THERE can't be many places where you're doing a bit of gardening - cleaning up some unwanted ivy, for instance - and you come across a stash of bronze artefacts that have been hidden for 3000 years.

But that's what happened to Darren Little, a gardener on St Michael's Mount, the island castle just off the coast of Cornwall.

"I was getting rid of the ivy roots," he said, "when I saw this chunk of bronze. I've done a bit of archaeology so I had an idea it was something interesting.

"I continued poking round to see what it was, very carefully so as not to damage anything, and there were a whole lot more pieces. First I found a small axe head, then some ingots, pieces of swords and chisels, daggers, and a complete metal belt buckle, which is very rare."

Altogether there were 49 pieces which were sent to the Royal Albert Museum to be cleaned, conserved, X-rayed and analysed to check their age.

Darren's discovery rather underlines just how extraordinary the Mount is; a place whose remarkable history matches its spectacular appearance, making it one of the most fascinating places to visit in Britain.

I've wanted to go there for, oh, 50 years, ever since I read a National Geographic article on the place, so I was more than usually excited when we arrived in the picturesque coastal village of Marazion and saw the distinctive peak, its base ringed with stone cottages and a small port, its summit crowned with the centuries-old abbey-fortress, temporarily linked to the mainland by a narrow causeway.

Originally a hill rising from a coastal marsh, the Mount appears to have been used as as a camp by Stone Age hunters, possibly as far back as 9000 years ago. After the rising sea turned it into a tidal island it became even more sought-after, as an easily defensible refuge, during the Bronze and Iron Ages and 2000 years ago it was probably the centre of the ancient European tin trade.

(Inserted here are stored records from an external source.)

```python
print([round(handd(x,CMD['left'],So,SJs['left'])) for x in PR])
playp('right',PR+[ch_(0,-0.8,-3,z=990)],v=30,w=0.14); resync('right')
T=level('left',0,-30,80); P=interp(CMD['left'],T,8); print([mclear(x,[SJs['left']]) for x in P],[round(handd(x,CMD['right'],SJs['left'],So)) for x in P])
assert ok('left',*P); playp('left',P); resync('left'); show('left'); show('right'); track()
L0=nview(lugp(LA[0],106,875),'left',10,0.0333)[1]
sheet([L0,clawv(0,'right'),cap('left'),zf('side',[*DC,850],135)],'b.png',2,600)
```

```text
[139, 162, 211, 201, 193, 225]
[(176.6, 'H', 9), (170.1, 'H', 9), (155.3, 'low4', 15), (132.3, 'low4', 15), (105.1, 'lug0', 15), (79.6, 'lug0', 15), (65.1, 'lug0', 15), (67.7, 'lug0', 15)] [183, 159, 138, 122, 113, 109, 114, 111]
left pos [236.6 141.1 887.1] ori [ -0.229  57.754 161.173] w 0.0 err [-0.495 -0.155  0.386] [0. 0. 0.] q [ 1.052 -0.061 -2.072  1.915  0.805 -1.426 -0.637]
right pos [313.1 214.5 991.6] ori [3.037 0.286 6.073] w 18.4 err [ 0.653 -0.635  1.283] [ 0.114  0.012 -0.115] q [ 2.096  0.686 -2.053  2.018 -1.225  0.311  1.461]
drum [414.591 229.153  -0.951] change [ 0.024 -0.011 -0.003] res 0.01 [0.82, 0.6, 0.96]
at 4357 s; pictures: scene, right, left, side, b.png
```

The island also has a long spiritual history. Mystics believe it is a focal point of the earth's energy, specifically the St Michael's ley line, and there is much speculation that it must have been a Celtic religious centre.

It certainly became an early centre of Christianity. There is a legend that in 495, St Michael the Archangel appeared to local fishermen who afterwards built a church in his honour. St Cadoc and St Keyne are said to have had an important meeting there in the 6th century. It was also the site of an early monastery, possibly established in the 8th century, later given by King Edward the Confessor to the abbey of Mont-St-Michel, which occupies an almost identical island off the coast of Normandy.

Down the centuries the Mount has been embroiled in numerous tussles for the throne, including the struggle between Richard the Lionheart and his brother King John, the Wars of the Roses and the Civil War, as well as religious upheavals, Cornish uprisings and attempted invasions.

It was acquired by the St Aubyn family in 1659 and they have lived there ever since. The present residents, James and Mary St Aubyn, are the 12th generation to call it home.

It's an amazing place to explore. For a start there's the stone causeway that - twice a day, between tides - provides access on foot and even by car for about four hours, and across which all the eager tourists must traipse, keeping a wary eye out for any holes created by battering waves or slippery algae left by the sea.

You'd think that must make life rather tricky for the little community - 10 families and 34 people - living on the island but when I asked Darren about that he just shrugged his shoulders nonchalantly.

"I was raised on the island and I've been working in the gardens here off and on since 1990, I met my wife here, we've brought up our two kids here, we're used to it. To me it's just home.

"Of course living here is different. You can't just go to the pub or the shop whenever you want. The tide opens twice a day and you have to plan around that."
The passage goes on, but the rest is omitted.